First, a quick note, to partially explain the fewer posts than usual lately: there's much going on, I've been busier than I usually am (and I'm usually pretty busy), and on top of all that, we're thinking about moving up to Portland (ME), so my brain has gotten well filled with the completely draining madness of apartment-hunting (which is hard enough as it is, and harder when you have accumulated as many books as I have). So bear with me - I'm sure things will settle down eventually ...
- The NYPL launched a neat new crowd-sourcing project this week, What's on the Menu? Folks can choose a menu and easily transcribe the dishes listed there (so far, more than 50,000 dishes have been transcribed). I did a few menus myself - it's rather addictive, quite fun, and entirely useful. Good stuff.
- Writing in the Chronicle, Robert Darnton offers "5 Myths about the 'Information Age'"
- Ben Ehrenreich's LA Review of Books piece "The Death of the Book" is well worth a read.
- Sarah Werner posts a fantastic binding mystery for us: a copy of John Smith's 1624 Generall historie with what appears to be George Villiers' family arms stamped atop those of James I.
- Swann posts top lots from their 22 April autograph sale.
- Happening this week at Brandeis: Steven Whitfield and Michael Gilmore will discuss the manuscript of Heller's Catch-22, donated to Brandeis by Heller himself. Details here.
- Rick Ring notes the arrival at Trinity's Watkinson Library of a special display case for their copy of Audubon's Birds of America.
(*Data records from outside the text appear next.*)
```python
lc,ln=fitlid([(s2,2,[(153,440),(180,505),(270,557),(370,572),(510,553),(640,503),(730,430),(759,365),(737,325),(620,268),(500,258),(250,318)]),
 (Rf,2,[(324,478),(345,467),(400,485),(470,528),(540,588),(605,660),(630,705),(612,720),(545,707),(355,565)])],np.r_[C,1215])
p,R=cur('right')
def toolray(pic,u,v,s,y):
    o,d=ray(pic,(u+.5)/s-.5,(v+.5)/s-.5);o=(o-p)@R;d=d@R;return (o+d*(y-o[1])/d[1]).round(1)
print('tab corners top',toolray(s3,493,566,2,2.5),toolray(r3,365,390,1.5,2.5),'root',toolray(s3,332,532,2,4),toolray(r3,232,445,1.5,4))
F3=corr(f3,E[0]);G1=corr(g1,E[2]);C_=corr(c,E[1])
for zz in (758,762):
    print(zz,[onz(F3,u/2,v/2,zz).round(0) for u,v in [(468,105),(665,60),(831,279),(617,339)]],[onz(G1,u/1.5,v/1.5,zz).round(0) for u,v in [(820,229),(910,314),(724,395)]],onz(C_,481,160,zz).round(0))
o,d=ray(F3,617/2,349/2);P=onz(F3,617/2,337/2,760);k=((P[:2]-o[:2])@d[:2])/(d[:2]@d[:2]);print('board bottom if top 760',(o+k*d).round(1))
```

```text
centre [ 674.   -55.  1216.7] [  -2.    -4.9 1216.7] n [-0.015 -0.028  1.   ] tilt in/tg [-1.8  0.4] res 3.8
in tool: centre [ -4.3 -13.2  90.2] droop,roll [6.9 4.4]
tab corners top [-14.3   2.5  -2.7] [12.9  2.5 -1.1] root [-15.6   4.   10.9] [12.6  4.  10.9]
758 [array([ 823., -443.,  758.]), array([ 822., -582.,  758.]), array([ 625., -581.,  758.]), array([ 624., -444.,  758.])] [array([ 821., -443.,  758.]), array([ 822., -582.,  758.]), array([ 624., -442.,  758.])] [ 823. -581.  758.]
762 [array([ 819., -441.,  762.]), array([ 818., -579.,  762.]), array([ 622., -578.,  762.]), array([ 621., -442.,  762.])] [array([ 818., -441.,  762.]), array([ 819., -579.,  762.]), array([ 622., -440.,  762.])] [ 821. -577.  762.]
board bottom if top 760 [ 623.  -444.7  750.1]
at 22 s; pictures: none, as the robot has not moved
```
Having been at Union when the custom-made cases for that copy arrived, I can certainly vouch for the size of the things!
- The British Library has purchased the email archive of author Wendy Cope, paying £32,000 for some 40,000 emails.
- Jill Lepore writes in today's NYTimes about Ben Franklin's sister Jane Mecom, calling her story "a reminder that, especially for women, escaping poverty has always depended on the opportunity for an education and the ability to control the size of their families."
- Paul Collins pens another letter to the editors of the OED, and tweets about a 1956 plan for heating homes through the wallpaper.
- Arthur Phillips's The Tragedy of Arthur; review by Michael Dirda in the WaPo. By far the best book review I've read in a long time.
- Eleanor Brown's The Weird Sisters; review by Tom DeHaven in the NYTimes.
- Wendy McClure's The Wilder Life; review by Jonathan Yardley in the WaPo.
- Simon Schama's Scribble, Scribble, Scribble; review by Phillip Lopate in the NYTimes.
- Sarah Vowell's Unfamiliar Fishes; review by Nicole Cammorata in the Boston Globe.
- Adams Goodheart's The Civil War Awakening; review by Debby Applegate in the NYTimes.